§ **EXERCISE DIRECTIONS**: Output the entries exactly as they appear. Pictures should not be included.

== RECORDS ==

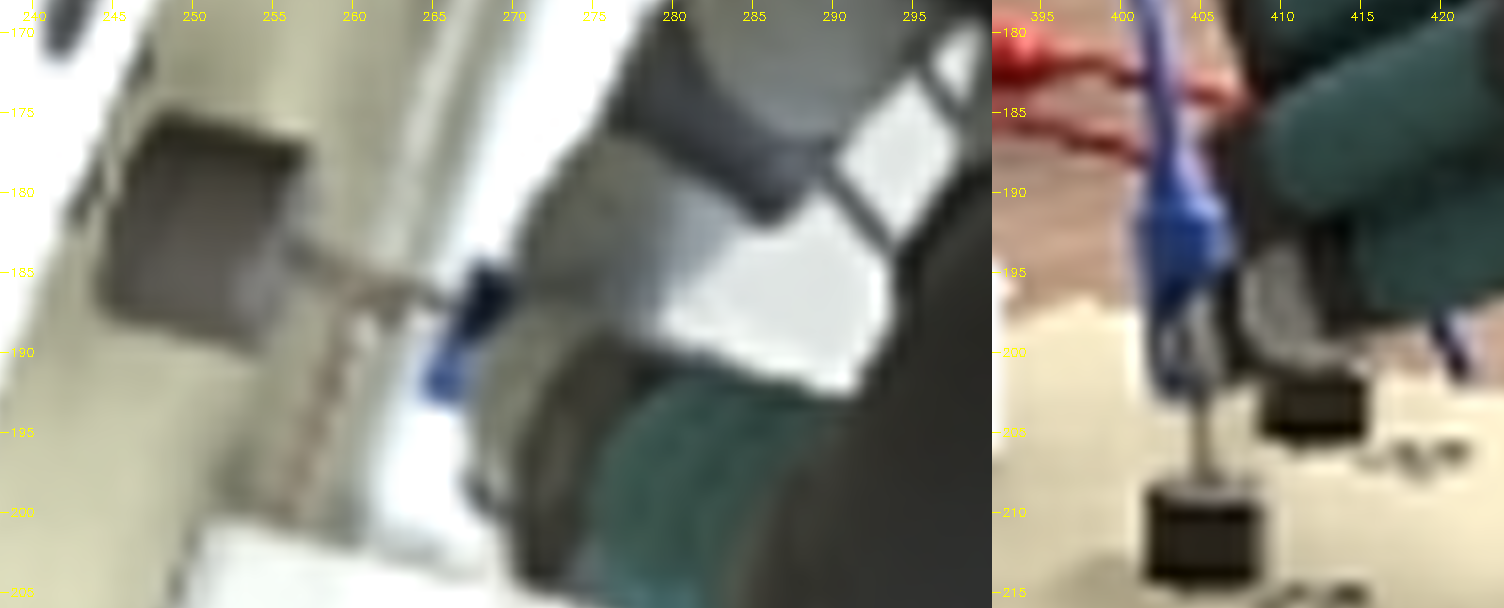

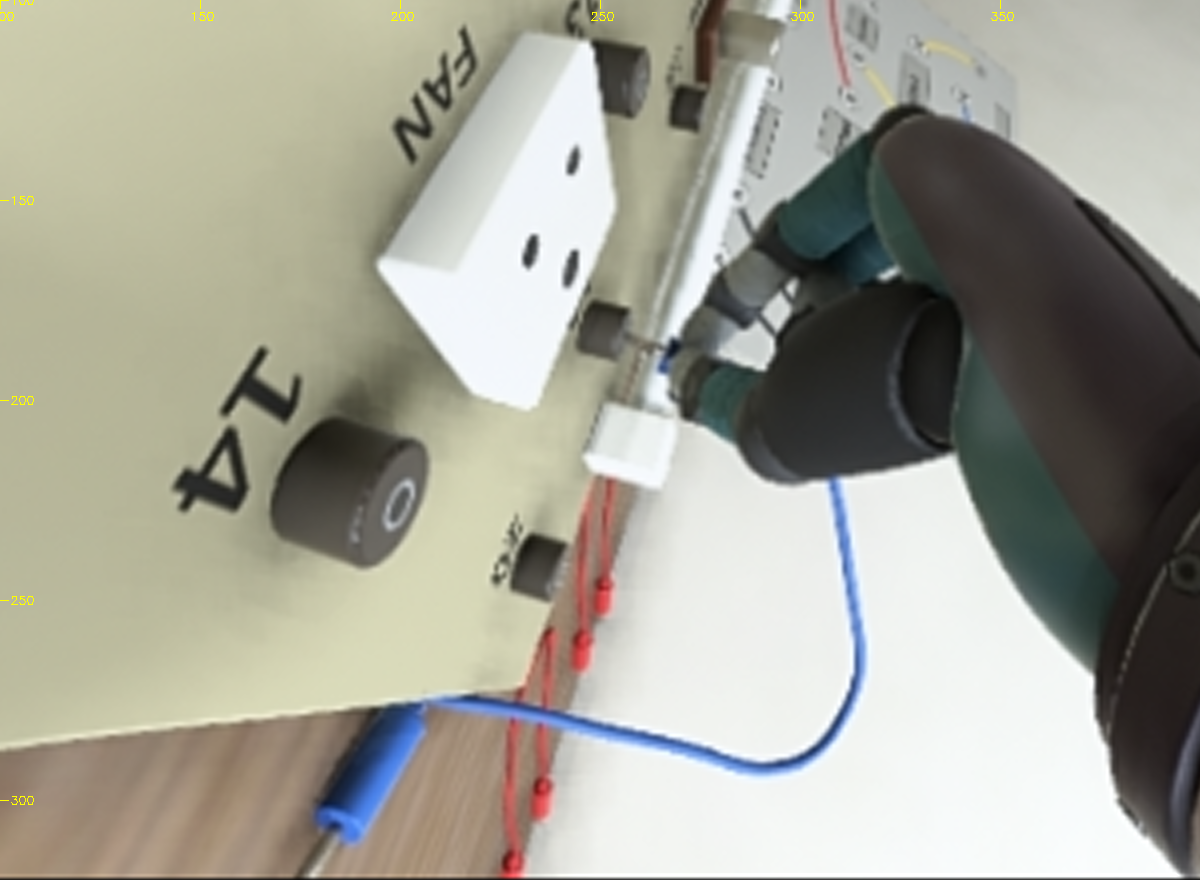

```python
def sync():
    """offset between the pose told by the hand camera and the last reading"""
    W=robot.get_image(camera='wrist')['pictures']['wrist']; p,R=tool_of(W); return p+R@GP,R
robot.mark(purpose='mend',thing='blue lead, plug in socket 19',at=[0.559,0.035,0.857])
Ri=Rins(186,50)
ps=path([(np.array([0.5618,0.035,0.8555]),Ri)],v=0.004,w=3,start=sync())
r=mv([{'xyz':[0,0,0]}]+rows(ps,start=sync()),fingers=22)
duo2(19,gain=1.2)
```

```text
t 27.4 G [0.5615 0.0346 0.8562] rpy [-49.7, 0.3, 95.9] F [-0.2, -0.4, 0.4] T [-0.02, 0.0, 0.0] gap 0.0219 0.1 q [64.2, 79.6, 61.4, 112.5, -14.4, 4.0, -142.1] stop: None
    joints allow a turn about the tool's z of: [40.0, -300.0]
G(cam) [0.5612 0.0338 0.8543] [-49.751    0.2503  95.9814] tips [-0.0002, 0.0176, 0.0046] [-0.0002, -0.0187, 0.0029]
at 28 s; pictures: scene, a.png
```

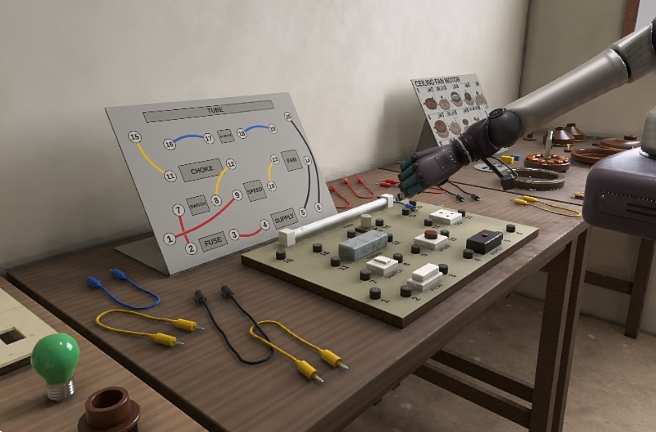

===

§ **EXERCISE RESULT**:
```python
def sync():
    """offset between the pose told by the hand camera and the last reading"""
    W=robot.get_image(camera='wrist')['pictures']['wrist']; p,R=tool_of(W); return p+R@GP,R
robot.mark(purpose='mend',thing='blue lead, plug in socket 19',at=[0.559,0.035,0.857])
Ri=Rins(186,50)
ps=path([(np.array([0.5618,0.035,0.8555]),Ri)],v=0.004,w=3,start=sync())
r=mv([{'xyz':[0,0,0]}]+rows(ps,start=sync()),fingers=22)
duo2(19,gain=1.2)
```

```text
t 27.4 G [0.5615 0.0346 0.8562] rpy [-49.7, 0.3, 95.9] F [-0.2, -0.4, 0.4] T [-0.02, 0.0, 0.0] gap 0.0219 0.1 q [64.2, 79.6, 61.4, 112.5, -14.4, 4.0, -142.1] stop: None
    joints allow a turn about the tool's z of: [40.0, -300.0]
G(cam) [0.5612 0.0338 0.8543] [-49.751    0.2503  95.9814] tips [-0.0002, 0.0176, 0.0046] [-0.0002, -0.0187, 0.0029]
at 28 s; pictures: scene, a.png
```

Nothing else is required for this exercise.